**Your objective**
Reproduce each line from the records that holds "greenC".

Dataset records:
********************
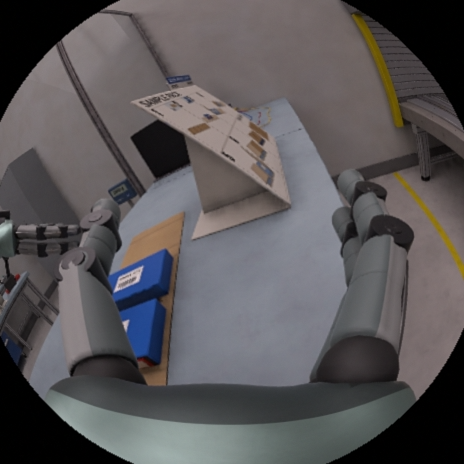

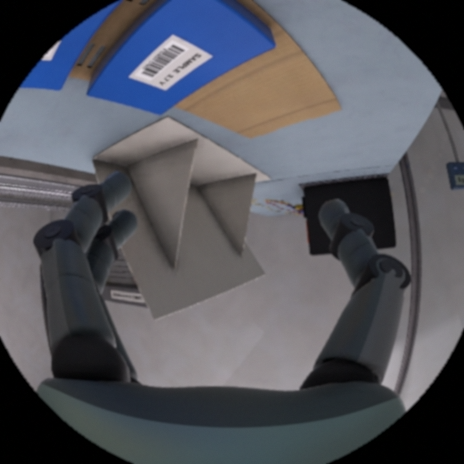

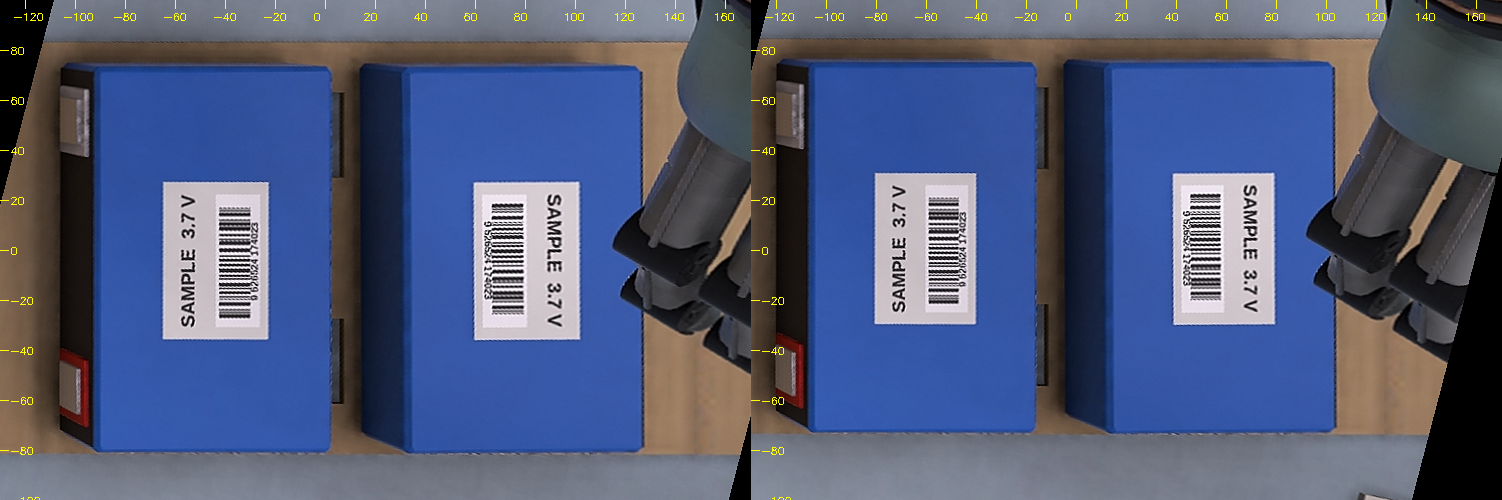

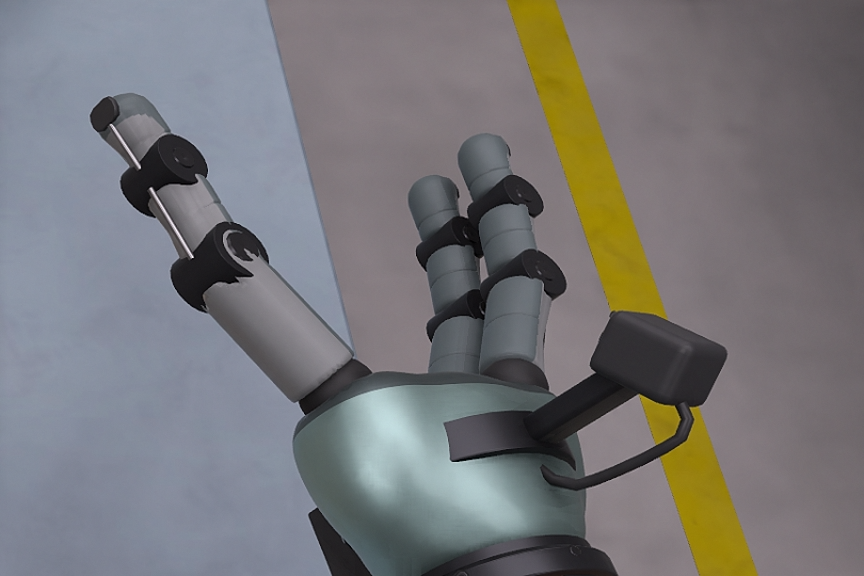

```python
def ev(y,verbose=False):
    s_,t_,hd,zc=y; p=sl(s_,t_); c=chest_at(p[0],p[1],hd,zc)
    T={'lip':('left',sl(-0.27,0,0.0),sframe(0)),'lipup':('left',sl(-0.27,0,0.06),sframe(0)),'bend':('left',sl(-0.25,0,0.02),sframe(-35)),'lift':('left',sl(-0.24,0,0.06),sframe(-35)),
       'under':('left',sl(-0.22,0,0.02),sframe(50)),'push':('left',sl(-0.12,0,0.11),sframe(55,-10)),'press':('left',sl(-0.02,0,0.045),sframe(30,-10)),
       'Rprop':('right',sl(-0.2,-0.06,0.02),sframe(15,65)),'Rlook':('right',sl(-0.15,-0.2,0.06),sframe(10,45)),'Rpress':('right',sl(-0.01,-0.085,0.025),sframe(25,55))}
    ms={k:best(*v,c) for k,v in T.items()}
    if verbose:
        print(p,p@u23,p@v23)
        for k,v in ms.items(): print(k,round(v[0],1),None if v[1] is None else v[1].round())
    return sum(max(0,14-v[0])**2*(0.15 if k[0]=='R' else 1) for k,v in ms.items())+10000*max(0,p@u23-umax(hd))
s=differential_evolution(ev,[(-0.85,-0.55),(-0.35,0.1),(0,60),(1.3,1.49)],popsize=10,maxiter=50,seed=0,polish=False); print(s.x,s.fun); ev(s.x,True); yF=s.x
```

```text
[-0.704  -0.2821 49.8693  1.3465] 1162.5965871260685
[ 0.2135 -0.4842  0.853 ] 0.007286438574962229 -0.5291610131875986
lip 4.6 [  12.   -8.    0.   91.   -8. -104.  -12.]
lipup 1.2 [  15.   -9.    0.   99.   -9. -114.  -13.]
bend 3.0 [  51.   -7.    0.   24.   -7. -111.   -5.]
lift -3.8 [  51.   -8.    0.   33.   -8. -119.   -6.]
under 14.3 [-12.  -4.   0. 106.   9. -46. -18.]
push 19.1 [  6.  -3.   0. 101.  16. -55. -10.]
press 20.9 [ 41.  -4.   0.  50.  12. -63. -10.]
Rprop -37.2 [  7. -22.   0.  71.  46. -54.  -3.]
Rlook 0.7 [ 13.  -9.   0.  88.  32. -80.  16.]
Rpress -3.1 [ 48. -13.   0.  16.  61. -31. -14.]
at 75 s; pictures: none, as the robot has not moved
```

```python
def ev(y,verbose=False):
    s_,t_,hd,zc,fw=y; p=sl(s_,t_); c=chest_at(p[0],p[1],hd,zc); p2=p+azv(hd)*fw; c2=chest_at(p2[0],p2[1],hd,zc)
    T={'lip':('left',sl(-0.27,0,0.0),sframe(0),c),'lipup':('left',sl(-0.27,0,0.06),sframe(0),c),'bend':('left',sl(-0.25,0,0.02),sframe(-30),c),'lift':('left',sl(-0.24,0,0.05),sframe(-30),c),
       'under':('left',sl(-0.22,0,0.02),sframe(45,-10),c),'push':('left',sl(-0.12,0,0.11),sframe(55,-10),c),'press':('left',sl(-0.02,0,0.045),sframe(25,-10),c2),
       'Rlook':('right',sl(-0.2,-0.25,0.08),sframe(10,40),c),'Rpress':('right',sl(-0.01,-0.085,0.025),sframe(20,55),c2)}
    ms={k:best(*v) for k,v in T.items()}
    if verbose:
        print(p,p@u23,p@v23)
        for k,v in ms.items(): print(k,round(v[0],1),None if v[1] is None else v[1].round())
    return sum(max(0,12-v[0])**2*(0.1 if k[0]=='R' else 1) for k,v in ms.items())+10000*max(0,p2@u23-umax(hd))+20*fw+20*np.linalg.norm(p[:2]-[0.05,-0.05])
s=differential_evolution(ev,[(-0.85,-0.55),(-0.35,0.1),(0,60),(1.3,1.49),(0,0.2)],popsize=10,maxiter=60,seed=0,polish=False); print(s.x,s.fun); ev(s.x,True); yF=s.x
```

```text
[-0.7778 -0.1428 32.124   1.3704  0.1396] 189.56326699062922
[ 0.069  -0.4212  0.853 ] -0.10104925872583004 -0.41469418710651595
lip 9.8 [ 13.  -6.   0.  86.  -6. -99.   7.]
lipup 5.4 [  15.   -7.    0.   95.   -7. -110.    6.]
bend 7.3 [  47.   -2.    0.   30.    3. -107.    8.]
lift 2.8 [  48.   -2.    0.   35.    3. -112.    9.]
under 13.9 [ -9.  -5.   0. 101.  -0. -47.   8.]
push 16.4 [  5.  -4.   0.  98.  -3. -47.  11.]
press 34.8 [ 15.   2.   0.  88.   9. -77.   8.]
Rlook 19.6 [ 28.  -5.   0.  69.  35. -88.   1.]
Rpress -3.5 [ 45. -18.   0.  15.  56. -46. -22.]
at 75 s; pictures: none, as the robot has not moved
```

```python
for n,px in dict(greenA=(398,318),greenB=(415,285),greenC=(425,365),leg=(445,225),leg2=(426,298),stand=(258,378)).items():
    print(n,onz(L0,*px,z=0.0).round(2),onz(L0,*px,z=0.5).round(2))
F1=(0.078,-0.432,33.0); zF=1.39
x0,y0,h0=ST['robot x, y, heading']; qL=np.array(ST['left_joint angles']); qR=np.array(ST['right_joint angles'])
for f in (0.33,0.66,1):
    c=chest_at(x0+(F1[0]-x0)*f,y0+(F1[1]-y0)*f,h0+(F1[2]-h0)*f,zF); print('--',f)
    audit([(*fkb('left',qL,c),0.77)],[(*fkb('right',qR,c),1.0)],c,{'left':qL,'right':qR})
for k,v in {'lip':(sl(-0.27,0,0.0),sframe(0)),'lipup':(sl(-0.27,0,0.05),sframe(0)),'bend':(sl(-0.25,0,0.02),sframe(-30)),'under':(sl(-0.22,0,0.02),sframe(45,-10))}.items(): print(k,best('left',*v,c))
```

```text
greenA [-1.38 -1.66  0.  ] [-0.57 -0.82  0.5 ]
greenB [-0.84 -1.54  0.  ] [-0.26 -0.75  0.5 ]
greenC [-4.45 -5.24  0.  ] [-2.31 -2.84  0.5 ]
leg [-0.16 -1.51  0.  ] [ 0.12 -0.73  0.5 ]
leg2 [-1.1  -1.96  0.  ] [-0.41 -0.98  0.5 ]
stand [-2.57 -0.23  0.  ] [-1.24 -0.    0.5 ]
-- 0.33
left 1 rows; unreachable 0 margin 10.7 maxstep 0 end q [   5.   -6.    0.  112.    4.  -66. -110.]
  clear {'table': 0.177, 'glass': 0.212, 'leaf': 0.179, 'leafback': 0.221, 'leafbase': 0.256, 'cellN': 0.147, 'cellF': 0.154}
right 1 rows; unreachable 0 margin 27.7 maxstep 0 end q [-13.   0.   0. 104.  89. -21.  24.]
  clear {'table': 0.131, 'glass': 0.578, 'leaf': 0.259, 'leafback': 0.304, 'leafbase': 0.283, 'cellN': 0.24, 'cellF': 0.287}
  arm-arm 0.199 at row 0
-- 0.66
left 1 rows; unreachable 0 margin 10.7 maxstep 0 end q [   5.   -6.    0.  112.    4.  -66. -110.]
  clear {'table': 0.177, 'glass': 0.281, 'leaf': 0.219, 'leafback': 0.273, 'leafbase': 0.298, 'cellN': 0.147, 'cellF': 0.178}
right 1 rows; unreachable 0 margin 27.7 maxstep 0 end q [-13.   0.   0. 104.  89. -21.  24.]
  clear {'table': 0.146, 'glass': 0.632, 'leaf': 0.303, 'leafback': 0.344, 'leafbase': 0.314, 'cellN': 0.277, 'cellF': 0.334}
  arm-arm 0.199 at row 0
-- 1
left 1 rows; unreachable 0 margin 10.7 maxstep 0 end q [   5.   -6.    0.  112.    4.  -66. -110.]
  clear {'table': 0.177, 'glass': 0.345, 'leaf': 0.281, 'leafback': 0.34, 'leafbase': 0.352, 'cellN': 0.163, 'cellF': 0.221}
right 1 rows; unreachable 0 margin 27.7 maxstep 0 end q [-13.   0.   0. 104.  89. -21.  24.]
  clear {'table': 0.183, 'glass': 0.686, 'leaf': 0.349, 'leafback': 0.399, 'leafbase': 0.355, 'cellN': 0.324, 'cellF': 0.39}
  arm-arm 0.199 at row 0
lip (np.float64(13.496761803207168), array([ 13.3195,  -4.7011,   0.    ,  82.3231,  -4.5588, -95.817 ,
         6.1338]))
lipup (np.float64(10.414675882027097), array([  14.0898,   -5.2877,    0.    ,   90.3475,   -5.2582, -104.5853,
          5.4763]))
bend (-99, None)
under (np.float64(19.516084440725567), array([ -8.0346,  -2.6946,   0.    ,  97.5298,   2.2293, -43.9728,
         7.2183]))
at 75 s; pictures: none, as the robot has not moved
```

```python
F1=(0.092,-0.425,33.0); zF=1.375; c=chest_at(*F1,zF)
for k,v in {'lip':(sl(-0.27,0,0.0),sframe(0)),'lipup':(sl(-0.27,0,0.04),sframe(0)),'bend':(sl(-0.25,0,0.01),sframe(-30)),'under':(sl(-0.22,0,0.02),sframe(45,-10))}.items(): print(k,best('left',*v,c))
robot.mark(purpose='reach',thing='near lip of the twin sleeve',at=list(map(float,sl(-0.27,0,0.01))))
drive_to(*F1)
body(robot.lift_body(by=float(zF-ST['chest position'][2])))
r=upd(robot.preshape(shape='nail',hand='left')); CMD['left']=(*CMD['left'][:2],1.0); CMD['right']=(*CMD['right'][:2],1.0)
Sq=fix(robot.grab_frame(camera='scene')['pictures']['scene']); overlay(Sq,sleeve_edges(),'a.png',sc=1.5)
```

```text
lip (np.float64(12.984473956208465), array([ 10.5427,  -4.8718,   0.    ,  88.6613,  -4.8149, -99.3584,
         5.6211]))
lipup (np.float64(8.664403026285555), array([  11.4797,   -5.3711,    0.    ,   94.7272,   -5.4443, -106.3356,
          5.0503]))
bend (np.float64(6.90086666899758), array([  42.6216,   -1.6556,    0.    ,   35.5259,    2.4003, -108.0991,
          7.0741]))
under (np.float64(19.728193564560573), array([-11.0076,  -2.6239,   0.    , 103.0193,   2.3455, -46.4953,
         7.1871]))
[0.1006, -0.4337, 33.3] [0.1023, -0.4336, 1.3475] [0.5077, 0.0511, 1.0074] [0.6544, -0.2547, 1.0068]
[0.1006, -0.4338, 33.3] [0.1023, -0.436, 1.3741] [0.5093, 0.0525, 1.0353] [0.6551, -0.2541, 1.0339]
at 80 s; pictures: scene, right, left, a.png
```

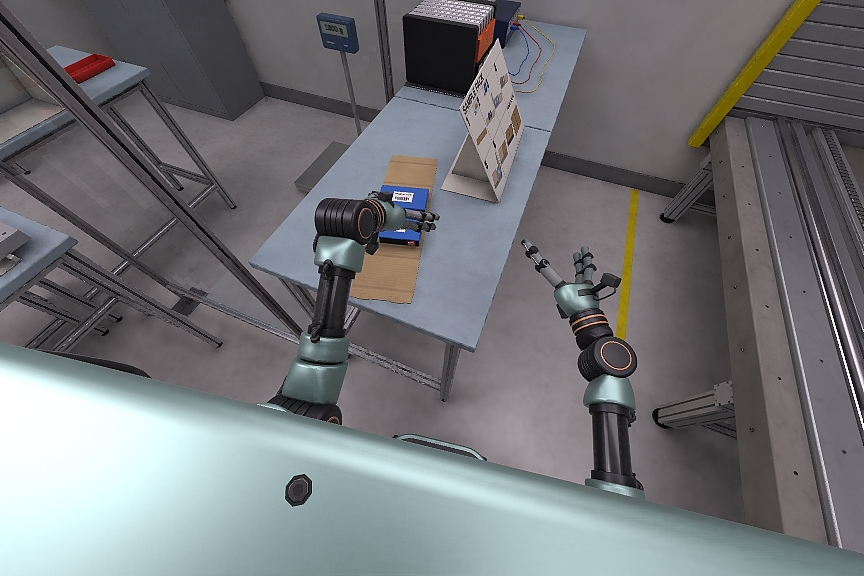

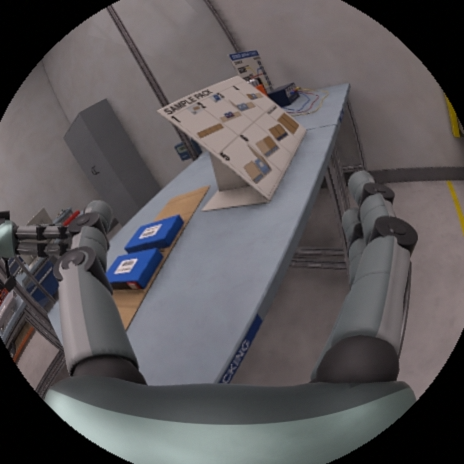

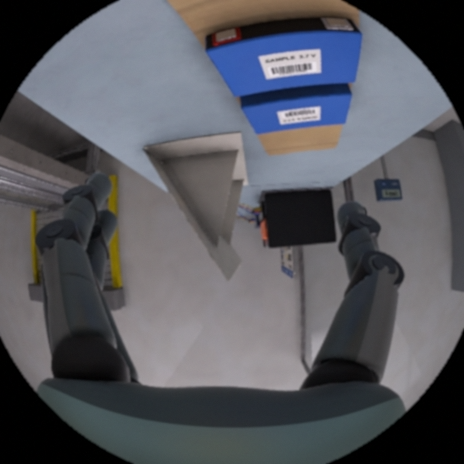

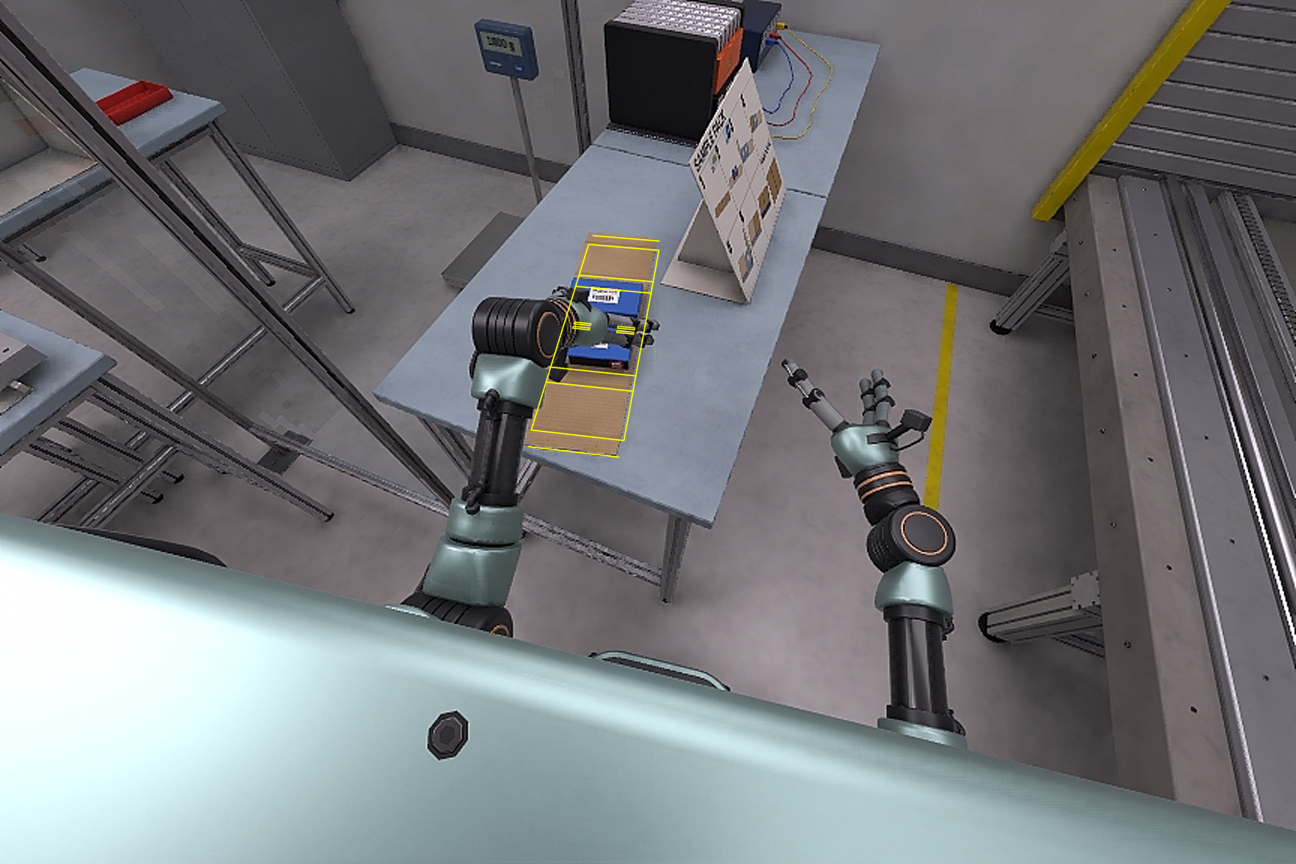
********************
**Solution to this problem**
for n,px in dict(greenA=(398,318),greenB=(415,285),greenC=(425,365),leg=(445,225),leg2=(426,298),stand=(258,378)).items():
greenC [-4.45 -5.24  0.  ] [-2.31 -2.84  0.5 ]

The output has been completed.